Student drawing at table with student lookingPhoto above:  BLA student Shannon Dore consulting with student group.

With the afterglow of the charrette, the post-secondary teams returned home to prepare final competitive proposals, including budgets, in their own institutions, which were submitted in early December, after a feedback loop from professionals.  All the proposals were reviewed according to a rubric by a panel from the school community and the professionals, and voted on by the students.

View all the COA design submissions for the 2019 Come Alive Outside here
UofG Team One - "Discovery Play" produced by Shannon Dore, Lea Gagon, Mirangiz Hamidullah, Jacob Tempan and Xinyi (Flaky) Zhao. 
UofG Team Two - "The Hive" produced by Grace Christie, Tomas Cortes, Jacob Gorveatt, Camille Kaufmann, Winona Khuu and Jingyi (Evelyn) Yang.  

Students and parents looking at design work at Open HousePhoto Above:  MLA student Tomas Cortes discussing design at the Open House.

Alas, things do not always turn out as you would like!  The two Guelph teams submitted two awesome schemes.  But when the winner was announced in January, in the estimation of the jury and “peoples’ choice” vote of the Archbishop O’Sullivan students, another scheme was selected as more awesome.  Also, unfortunately, hoped for co-operation with high school students from GVCI in Guelph did not happen for unforseen circumstances.  And finally, the intention of the project was to advance the winning proposal to a first phase of construction by professionals in the spring of 2020.  Most unfortunately of all, for Archbishop O’Sullivan School, the pandemic has thrown a monkey wrench into that idea (for the moment).

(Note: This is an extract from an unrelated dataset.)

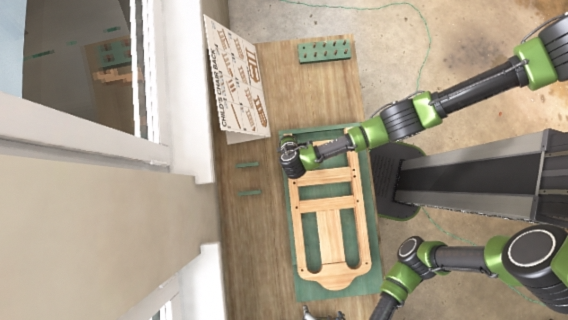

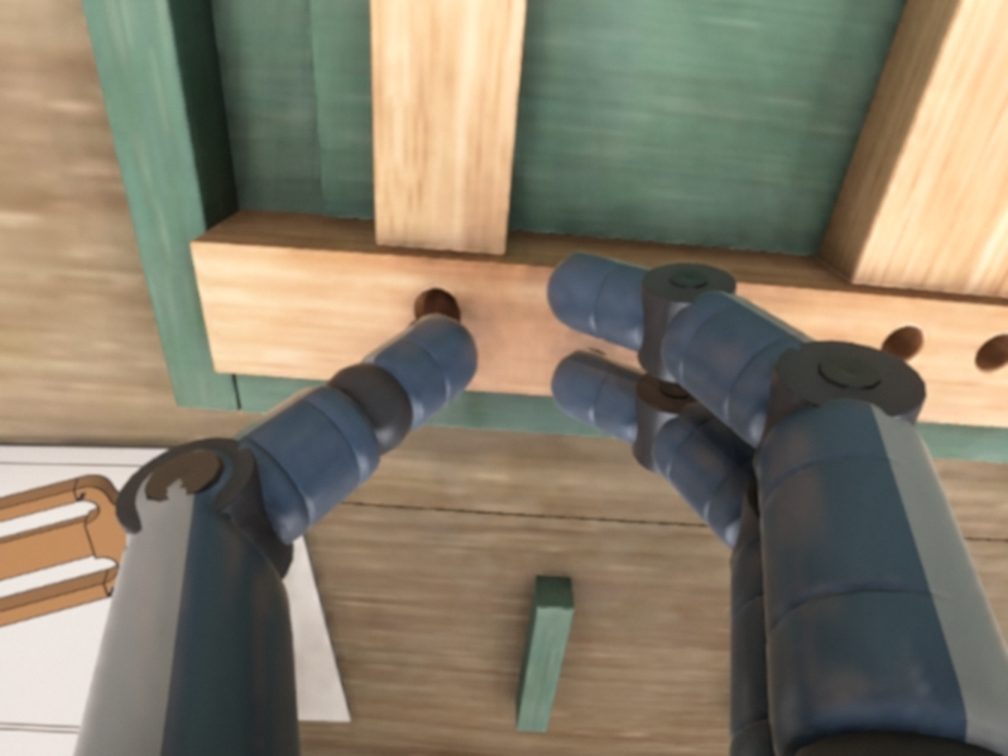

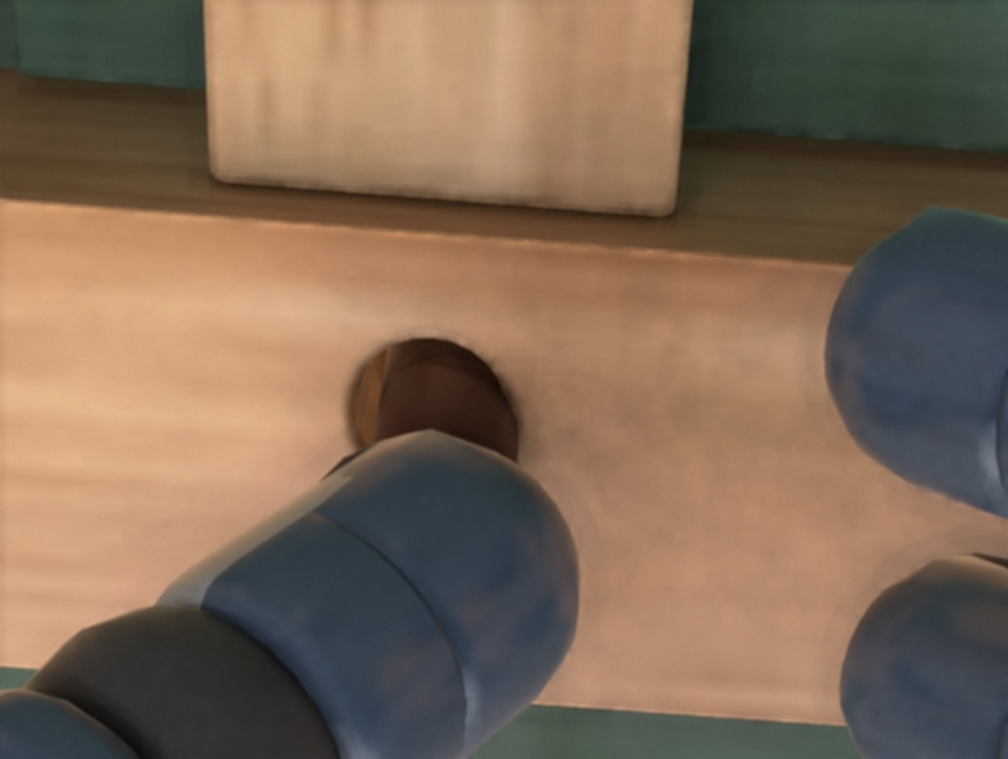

So, we did not win the competition.  But, to resort to an old and overused (but relevant) cliché: in this project no one was a loser.  For all involved, it was an amazing experience, demonstrating yet again that design is remarkable tool for bringing community together and striving to make the world a better place, one schoolyard at a time.

The exciting news is that there may be another “Come Alive Outside Design Challenge” this fall, and another opportunity for Guelph students to participate, albeit adapted to an online/remote format as made necessary by the pandemic.  This year Prof. Brendan Stewart will be taking the lead. Student registration will happen in early September.